A Carlos Correa-sized hole now exists in the Twins' payroll, can they look to the trade market to fill it?

Image courtesy of © Jeff Hanisch-USA TODAY Sports

Through trading, the Twins can avoid convincing players to sign with them and instead use forced employment to remove consent from the equation. Does Javier Báez actually want to play in Minnesota? Too bad! The Tigers wanted some prospects, so off you go. Remember to pack some blankets.
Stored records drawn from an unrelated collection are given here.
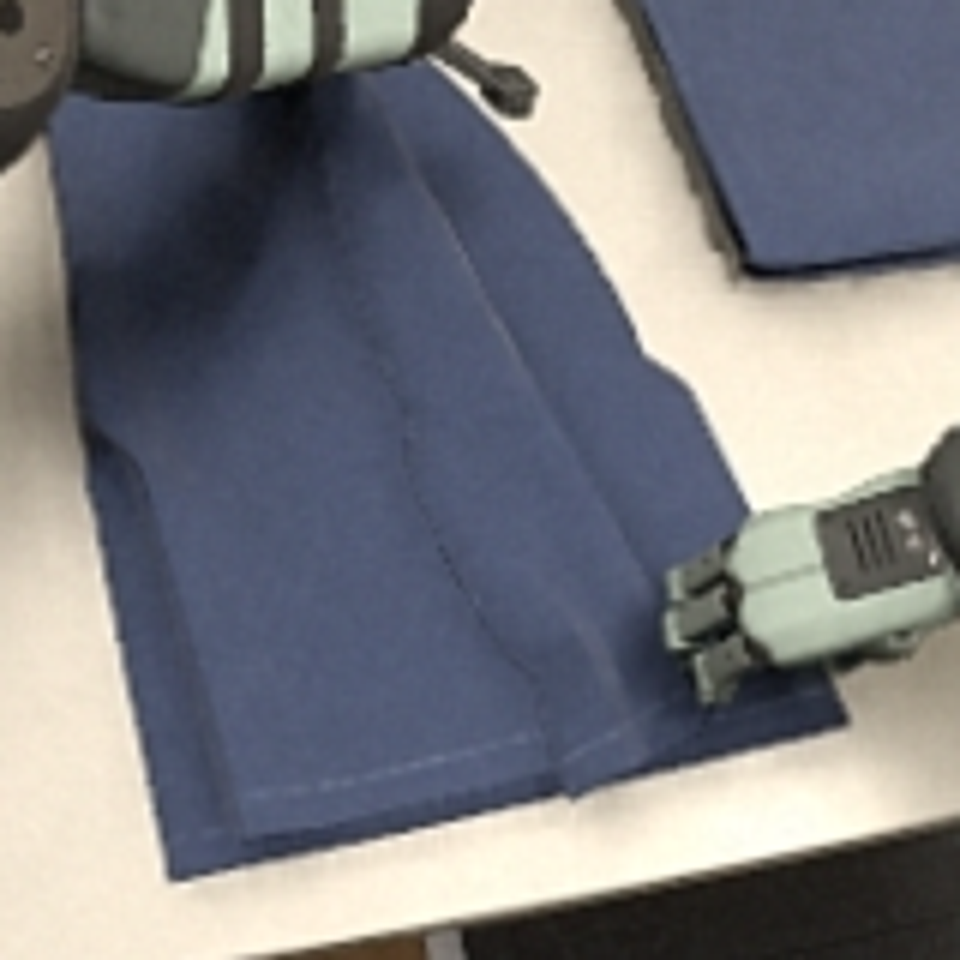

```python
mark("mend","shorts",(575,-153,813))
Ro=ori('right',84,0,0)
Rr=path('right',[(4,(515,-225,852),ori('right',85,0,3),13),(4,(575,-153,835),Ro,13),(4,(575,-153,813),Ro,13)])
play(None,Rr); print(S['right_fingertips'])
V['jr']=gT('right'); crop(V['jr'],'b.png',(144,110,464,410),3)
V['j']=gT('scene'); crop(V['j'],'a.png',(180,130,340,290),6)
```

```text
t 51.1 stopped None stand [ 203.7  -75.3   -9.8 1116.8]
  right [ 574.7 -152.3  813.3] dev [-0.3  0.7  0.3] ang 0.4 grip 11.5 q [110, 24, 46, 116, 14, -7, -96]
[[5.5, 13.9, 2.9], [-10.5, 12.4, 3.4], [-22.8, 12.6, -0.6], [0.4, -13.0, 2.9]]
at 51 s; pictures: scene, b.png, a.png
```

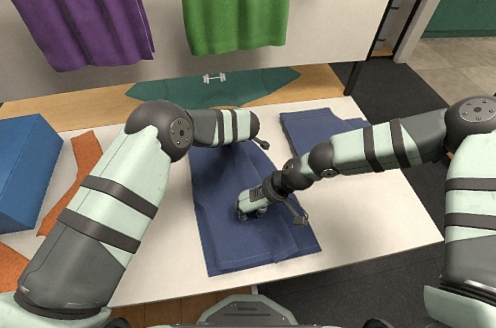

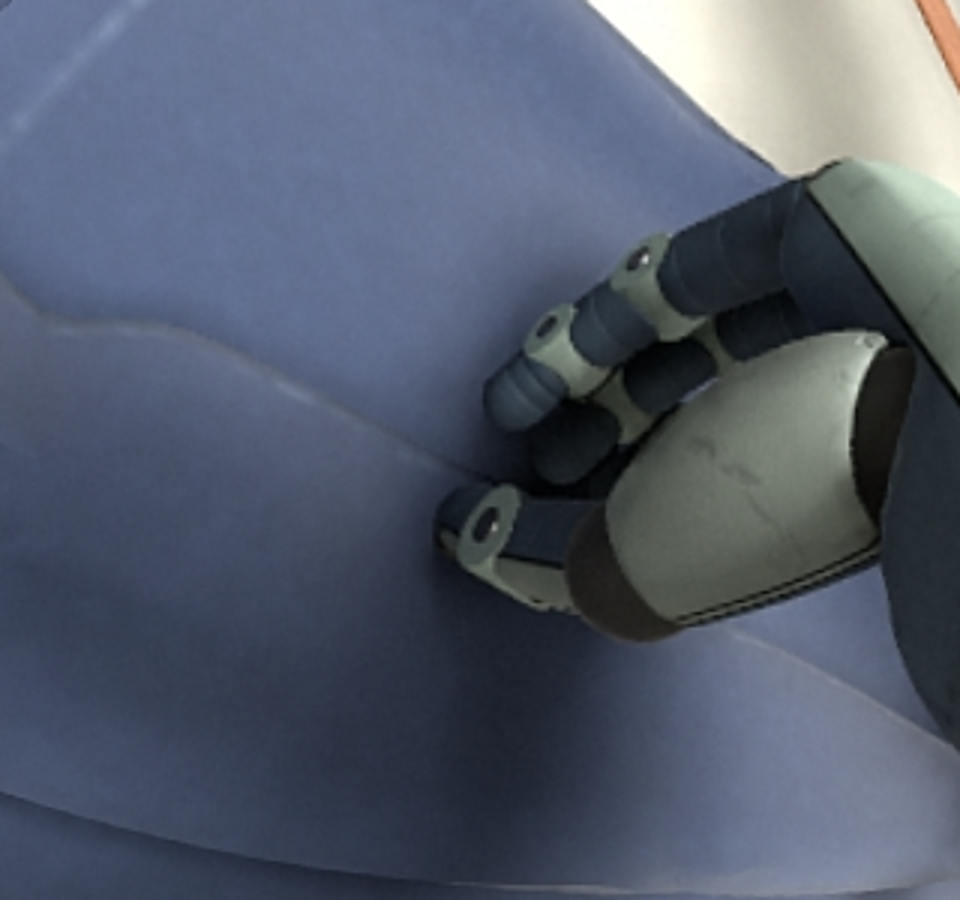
Let’s look at a few potential targets. This author would like to remind the readers that he did predict the Kyle Farmer trade, so either he’s more clairvoyant than previously understood, or the Twins front office solicits advice from a baseball fan site. For all our sake, let’s hope it’s the former. 

Javier Báez

The Rudy Gobert of baseball, Báez remains a slick shortstop whose offensive methods lead to existentially draining whiffs but ultimately competent batting results. Báez secretly lopped a few points off his strikeout rate in 2022, but his famous power disappeared as well, and the Tigers’ sudden free-fall from a decent 2021 leaves them holding a piece they may prefer to trade. How convenient.

Báez is likely to age poorly—have you ever heard of a free swinger who remained in the game well into their 30s—so swallowing five more seasons with a $120 million price tag is an overly aggressive attempt at a rebound. Still, he’ll probably be available, and the list of potential employees for the Twins shrinks daily.

Carlos Carrasco

In their efforts to sign every baseball player under the sun, Lex Luthor Steve Cohen’s Mets created an expensive, crowded starting rotation that may leave Carlos Carrasco out of the equation. This isn’t just speculation: the Mets are entertaining potential trades for their righty.
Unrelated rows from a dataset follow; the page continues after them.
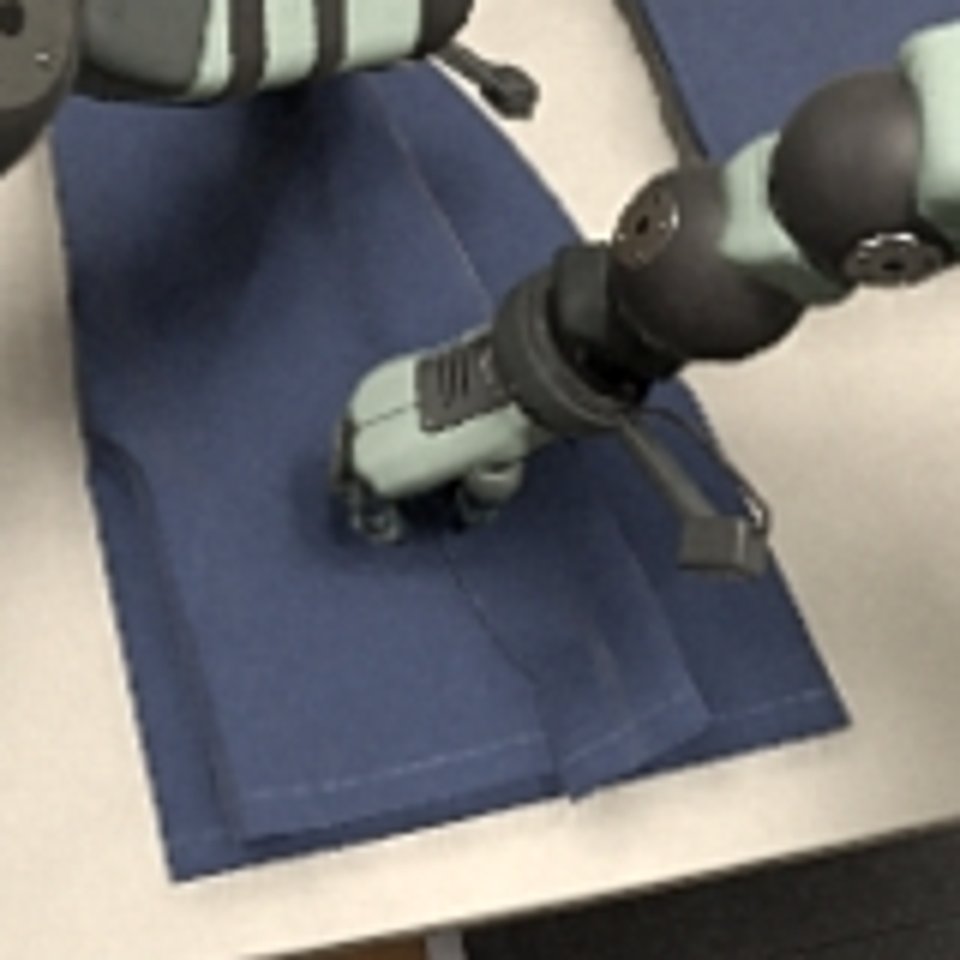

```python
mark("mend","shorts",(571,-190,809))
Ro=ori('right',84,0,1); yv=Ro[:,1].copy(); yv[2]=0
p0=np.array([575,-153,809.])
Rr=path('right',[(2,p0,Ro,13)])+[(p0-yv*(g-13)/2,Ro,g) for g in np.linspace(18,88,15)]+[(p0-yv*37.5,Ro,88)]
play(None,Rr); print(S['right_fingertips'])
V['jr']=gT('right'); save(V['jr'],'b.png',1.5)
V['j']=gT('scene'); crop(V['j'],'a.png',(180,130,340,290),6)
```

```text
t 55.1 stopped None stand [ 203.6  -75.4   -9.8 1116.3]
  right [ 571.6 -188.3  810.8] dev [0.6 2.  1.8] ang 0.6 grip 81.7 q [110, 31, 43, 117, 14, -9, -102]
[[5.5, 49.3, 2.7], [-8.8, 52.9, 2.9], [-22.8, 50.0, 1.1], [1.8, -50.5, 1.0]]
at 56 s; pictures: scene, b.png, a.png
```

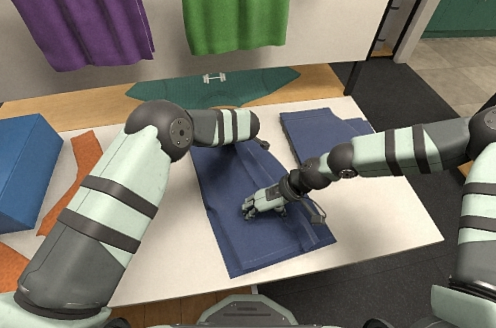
Carrasco joining the Twins would be a fun reunion of sorts; Derek Falvey oversaw Carrasco’s growth into an excellent yet oddly underrated starter during his extended, fruitful peak in Cleveland. Carrasco has remained effective, shedding a handful of injuries (along with a frightening bout of leukemia in 2019) on his way to a good campaign with enviable peripherals (3.45 xFIP, 20th best amongst starters with 150 innings pitches.) The soon-to-be 36-year-old will receive $14 million next season before hitting the free-agent market.
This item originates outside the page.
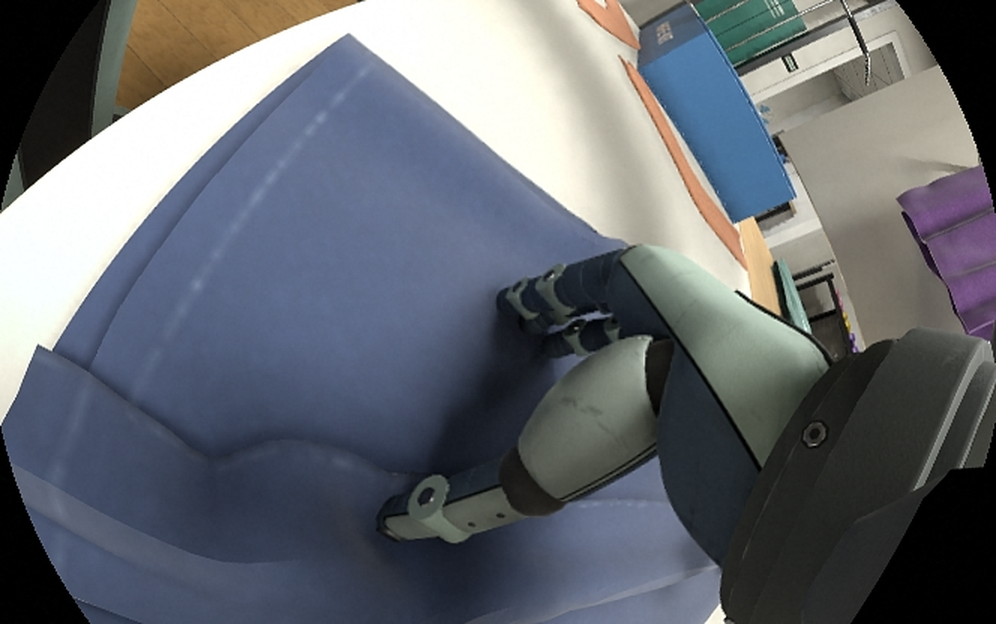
Usually, this author would fulfill the rule of threes and write about another fantastic third option that the Twins could acquire in a trade. That isn’t happening. Looking through the remaining “big” contracts yields a cruel reality: Minnesota has few options.

Teams have become wiser these days; George Steinbrenner handing out millions like Costco handing out free samples doesn’t happen anymore, and franchises are less likely to anchor themselves to a truly brutal contract. For the Twins, this isn’t great, as the remaining contracts are albatrosses that no one should touch—Anthony Rendon and Stephen Strasburg —while the middle tier consists of reasonable deals that teams can afford to keep on their books. The pickings are slim. There's a difference between wisely absorbing a contract a team in a different situation would prefer to rid themselves of and tying an anvil to your ankle before taking a dip in the ocean.

There are a few deals, mainly Rockies players, but predicting anything with Colorado is like arguing with a cat. You aren’t going to win and everyone will think you look silly.

You could trade for Chris Sale and hope this is the year he rebounds, but it's best to leave headaches to your opponents.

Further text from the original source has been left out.